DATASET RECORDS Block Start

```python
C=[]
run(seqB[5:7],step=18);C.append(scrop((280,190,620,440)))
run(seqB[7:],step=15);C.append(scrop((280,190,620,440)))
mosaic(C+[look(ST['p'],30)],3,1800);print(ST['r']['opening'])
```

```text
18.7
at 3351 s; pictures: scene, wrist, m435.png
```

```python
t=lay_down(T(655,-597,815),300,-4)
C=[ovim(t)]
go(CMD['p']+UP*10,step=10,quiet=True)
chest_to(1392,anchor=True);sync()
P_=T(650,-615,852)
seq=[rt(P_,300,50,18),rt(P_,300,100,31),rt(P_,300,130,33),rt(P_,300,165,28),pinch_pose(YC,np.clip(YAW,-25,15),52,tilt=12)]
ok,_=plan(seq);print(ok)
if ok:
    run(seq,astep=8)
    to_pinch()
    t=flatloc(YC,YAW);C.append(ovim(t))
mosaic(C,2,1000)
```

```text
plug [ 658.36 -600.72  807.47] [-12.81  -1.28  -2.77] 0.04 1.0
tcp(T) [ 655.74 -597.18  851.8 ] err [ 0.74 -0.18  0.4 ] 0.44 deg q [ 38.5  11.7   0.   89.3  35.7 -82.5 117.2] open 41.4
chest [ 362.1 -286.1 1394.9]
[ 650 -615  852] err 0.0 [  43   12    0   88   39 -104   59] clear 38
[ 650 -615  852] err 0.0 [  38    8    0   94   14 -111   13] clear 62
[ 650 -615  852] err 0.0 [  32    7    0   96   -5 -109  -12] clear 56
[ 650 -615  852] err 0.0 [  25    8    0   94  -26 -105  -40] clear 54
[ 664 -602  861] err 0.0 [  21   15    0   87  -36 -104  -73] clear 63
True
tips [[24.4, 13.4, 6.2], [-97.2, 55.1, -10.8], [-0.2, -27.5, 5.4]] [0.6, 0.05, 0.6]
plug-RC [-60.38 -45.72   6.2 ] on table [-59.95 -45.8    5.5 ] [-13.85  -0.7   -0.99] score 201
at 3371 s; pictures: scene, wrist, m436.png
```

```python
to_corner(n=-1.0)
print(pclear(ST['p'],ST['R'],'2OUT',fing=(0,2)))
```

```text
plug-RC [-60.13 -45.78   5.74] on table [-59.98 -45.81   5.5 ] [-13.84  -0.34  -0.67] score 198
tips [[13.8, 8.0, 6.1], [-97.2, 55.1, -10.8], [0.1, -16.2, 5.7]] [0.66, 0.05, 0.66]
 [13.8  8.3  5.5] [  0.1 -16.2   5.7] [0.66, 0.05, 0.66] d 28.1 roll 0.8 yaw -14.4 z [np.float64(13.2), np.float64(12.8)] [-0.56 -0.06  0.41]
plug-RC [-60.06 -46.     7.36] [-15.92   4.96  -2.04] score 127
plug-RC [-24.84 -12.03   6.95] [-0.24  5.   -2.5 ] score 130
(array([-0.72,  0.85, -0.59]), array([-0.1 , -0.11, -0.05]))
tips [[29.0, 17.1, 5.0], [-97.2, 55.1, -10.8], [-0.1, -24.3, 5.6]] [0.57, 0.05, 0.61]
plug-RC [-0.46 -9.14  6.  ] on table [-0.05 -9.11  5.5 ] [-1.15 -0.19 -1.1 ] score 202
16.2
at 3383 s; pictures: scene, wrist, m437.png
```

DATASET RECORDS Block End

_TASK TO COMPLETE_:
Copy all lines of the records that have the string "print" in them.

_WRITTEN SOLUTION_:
mosaic(C+[look(ST['p'],30)],3,1800);print(ST['r']['opening'])
ok,_=plan(seq);print(ok)
print(pclear(ST['p'],ST['R'],'2OUT',fing=(0,2)))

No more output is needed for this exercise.